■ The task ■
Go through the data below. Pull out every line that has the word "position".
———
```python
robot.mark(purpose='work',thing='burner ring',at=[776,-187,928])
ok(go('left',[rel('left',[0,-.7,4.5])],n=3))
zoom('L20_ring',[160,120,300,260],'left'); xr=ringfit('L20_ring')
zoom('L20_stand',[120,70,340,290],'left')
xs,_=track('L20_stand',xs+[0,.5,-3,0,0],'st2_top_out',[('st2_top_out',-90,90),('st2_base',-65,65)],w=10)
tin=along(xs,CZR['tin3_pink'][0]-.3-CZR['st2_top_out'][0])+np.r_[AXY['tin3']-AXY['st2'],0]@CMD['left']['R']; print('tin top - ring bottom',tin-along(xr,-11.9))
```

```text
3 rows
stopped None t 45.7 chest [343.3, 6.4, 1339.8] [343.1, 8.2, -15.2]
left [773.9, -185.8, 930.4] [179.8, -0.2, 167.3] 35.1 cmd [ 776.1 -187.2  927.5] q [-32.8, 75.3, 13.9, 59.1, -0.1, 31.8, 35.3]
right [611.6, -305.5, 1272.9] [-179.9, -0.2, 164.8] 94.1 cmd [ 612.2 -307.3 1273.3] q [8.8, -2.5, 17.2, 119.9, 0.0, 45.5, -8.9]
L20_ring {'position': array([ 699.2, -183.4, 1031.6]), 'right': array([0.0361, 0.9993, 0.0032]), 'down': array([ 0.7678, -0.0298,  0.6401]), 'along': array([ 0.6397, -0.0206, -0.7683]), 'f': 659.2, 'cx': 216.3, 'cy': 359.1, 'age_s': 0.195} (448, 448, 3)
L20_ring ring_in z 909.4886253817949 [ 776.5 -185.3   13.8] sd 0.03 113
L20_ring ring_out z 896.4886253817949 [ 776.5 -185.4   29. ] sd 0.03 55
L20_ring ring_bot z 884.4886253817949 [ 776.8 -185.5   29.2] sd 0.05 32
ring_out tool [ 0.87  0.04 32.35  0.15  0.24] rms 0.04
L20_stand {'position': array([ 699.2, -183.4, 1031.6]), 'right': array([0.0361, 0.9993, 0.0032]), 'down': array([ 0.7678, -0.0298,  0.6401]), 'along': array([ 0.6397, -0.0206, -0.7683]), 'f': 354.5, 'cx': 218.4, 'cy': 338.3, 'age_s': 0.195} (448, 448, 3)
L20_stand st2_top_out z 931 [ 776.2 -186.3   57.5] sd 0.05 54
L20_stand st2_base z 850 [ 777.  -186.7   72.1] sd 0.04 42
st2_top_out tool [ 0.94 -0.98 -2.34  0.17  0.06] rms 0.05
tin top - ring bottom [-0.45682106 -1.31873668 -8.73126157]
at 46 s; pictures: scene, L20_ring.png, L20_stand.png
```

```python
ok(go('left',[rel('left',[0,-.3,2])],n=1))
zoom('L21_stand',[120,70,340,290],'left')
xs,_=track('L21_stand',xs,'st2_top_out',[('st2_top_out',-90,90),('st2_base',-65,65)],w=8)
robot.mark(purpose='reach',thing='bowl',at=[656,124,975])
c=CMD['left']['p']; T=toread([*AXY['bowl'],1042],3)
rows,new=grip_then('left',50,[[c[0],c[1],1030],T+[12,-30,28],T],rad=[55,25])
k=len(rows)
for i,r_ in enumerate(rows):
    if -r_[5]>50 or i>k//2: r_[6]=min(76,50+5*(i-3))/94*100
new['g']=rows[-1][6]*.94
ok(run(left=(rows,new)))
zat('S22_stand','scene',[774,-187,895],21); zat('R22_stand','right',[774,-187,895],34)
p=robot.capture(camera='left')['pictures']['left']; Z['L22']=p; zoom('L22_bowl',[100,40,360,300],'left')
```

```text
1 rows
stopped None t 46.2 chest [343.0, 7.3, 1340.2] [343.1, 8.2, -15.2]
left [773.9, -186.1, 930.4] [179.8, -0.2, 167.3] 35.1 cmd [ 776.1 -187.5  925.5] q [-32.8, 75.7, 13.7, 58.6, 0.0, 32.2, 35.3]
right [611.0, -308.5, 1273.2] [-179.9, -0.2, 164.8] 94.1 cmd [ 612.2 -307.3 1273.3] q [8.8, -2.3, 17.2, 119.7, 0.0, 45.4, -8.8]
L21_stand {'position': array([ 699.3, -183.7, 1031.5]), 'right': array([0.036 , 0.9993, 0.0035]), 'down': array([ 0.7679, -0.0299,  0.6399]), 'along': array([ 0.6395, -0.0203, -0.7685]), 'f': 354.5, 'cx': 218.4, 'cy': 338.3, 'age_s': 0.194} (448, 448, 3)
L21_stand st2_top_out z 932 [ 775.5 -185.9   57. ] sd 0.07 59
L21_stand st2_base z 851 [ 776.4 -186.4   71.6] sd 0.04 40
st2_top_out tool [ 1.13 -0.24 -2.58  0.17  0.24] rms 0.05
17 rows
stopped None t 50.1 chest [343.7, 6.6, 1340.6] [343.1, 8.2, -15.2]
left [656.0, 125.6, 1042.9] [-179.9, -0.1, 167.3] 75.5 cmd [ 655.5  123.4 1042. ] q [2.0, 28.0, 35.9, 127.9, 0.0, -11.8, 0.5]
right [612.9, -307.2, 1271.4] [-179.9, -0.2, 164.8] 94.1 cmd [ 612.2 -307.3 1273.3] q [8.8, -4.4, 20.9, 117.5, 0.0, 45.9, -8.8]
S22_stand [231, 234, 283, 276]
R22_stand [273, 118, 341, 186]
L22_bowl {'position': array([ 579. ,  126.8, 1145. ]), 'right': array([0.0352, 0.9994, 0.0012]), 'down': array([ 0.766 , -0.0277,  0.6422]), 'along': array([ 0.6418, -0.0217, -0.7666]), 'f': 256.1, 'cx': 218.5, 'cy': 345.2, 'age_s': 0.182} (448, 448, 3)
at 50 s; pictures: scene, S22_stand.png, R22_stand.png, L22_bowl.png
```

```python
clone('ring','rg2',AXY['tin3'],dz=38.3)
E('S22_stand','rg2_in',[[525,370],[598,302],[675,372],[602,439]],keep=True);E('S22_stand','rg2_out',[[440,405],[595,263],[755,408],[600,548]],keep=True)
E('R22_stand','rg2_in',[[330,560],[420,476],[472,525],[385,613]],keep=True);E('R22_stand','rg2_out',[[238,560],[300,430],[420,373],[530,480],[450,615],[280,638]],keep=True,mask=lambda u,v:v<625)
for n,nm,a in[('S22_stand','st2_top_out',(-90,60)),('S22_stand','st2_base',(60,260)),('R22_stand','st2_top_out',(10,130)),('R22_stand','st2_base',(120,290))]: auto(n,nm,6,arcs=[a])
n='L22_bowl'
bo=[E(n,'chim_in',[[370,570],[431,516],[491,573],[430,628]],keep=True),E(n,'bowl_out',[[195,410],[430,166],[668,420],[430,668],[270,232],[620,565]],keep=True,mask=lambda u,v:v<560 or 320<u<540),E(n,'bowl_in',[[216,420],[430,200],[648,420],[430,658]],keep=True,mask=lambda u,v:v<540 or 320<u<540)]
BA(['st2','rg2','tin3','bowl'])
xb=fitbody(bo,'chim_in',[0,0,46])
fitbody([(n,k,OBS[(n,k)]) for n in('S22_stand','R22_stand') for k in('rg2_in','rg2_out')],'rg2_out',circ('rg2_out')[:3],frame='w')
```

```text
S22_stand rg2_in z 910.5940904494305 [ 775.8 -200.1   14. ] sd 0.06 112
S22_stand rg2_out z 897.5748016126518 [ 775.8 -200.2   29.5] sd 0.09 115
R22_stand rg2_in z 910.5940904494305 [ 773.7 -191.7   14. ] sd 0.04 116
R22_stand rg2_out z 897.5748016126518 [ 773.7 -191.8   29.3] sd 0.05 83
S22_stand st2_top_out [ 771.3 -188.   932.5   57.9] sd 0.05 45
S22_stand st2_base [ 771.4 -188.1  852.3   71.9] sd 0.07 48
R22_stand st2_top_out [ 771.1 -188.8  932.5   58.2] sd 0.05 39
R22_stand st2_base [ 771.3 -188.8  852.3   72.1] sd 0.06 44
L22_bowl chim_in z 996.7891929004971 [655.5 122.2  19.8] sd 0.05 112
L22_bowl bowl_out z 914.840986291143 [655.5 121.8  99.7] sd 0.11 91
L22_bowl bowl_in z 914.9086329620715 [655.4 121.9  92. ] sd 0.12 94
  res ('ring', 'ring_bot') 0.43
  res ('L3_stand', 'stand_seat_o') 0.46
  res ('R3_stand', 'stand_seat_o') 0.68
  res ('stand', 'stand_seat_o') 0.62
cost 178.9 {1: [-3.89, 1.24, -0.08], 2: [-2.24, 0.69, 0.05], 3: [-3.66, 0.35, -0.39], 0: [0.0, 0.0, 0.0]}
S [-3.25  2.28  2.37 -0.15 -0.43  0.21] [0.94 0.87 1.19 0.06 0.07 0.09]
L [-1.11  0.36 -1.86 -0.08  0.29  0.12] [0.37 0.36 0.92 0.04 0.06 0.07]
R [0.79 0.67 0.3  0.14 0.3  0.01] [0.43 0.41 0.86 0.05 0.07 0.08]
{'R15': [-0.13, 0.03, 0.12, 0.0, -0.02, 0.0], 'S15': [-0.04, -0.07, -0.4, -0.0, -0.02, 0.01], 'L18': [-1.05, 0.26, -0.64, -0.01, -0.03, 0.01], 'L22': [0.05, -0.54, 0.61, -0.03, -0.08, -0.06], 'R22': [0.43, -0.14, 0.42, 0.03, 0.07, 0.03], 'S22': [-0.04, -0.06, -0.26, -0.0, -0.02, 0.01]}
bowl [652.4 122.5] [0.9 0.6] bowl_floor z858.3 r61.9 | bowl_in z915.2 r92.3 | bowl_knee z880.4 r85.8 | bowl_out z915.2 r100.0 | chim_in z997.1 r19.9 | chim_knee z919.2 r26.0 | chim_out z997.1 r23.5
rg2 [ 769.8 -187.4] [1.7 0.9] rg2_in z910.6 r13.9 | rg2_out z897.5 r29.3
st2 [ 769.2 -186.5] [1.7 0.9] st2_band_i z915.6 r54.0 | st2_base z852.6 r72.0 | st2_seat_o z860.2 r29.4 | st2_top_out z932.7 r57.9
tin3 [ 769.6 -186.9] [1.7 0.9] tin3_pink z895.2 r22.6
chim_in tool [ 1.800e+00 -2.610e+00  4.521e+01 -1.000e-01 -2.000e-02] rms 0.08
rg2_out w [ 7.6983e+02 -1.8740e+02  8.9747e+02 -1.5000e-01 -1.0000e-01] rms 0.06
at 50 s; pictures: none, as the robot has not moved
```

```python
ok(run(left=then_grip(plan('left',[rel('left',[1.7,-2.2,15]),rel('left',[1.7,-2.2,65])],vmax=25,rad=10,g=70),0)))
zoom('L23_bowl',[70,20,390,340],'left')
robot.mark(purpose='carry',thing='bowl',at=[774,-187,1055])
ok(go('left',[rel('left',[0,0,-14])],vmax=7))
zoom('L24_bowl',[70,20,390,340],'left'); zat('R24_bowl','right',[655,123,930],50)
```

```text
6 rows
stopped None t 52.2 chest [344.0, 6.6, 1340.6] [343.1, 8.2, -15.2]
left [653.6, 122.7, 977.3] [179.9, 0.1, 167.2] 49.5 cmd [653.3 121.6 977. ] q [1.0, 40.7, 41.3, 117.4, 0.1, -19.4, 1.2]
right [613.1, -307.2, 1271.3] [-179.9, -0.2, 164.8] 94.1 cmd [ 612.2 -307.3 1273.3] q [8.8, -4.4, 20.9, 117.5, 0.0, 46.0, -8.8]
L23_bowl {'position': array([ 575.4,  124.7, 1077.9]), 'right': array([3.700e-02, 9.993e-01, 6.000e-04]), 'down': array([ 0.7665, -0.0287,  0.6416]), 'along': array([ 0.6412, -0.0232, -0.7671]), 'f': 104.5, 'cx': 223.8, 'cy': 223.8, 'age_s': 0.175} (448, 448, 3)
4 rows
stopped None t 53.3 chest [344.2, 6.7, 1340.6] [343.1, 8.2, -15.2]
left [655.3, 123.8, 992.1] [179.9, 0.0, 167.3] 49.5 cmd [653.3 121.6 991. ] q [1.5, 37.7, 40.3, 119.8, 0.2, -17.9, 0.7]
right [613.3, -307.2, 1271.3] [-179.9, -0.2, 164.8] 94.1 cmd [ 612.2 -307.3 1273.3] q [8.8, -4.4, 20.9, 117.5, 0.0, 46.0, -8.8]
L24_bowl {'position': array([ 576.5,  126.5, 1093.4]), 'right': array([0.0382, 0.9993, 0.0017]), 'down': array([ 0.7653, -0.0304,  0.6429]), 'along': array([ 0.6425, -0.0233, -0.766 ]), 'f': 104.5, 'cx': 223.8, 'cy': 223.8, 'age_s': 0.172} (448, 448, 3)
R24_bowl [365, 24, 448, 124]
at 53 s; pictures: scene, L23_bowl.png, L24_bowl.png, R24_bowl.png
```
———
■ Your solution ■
L20_ring {'position': array([ 699.2, -183.4, 1031.6]), 'right': array([0.0361, 0.9993, 0.0032]), 'down': array([ 0.7678, -0.0298,  0.6401]), 'along': array([ 0.6397, -0.0206, -0.7683]), 'f': 659.2, 'cx': 216.3, 'cy': 359.1, 'age_s': 0.195} (448, 448, 3)
L20_stand {'position': array([ 699.2, -183.4, 1031.6]), 'right': array([0.0361, 0.9993, 0.0032]), 'down': array([ 0.7678, -0.0298,  0.6401]), 'along': array([ 0.6397, -0.0206, -0.7683]), 'f': 354.5, 'cx': 218.4, 'cy': 338.3, 'age_s': 0.195} (448, 448, 3)
L21_stand {'position': array([ 699.3, -183.7, 1031.5]), 'right': array([0.036 , 0.9993, 0.0035]), 'down': array([ 0.7679, -0.0299,  0.6399]), 'along': array([ 0.6395, -0.0203, -0.7685]), 'f': 354.5, 'cx': 218.4, 'cy': 338.3, 'age_s': 0.194} (448, 448, 3)
L22_bowl {'position': array([ 579. ,  126.8, 1145. ]), 'right': array([0.0352, 0.9994, 0.0012]), 'down': array([ 0.766 , -0.0277,  0.6422]), 'along': array([ 0.6418, -0.0217, -0.7666]), 'f': 256.1, 'cx': 218.5, 'cy': 345.2, 'age_s': 0.182} (448, 448, 3)
L23_bowl {'position': array([ 575.4,  124.7, 1077.9]), 'right': array([3.700e-02, 9.993e-01, 6.000e-04]), 'down': array([ 0.7665, -0.0287,  0.6416]), 'along': array([ 0.6412, -0.0232, -0.7671]), 'f': 104.5, 'cx': 223.8, 'cy': 223.8, 'age_s': 0.175} (448, 448, 3)
L24_bowl {'position': array([ 576.5,  126.5, 1093.4]), 'right': array([0.0382, 0.9993, 0.0017]), 'down': array([ 0.7653, -0.0304,  0.6429]), 'along': array([ 0.6425, -0.0233, -0.766 ]), 'f': 104.5, 'cx': 223.8, 'cy': 223.8, 'age_s': 0.172} (448, 448, 3)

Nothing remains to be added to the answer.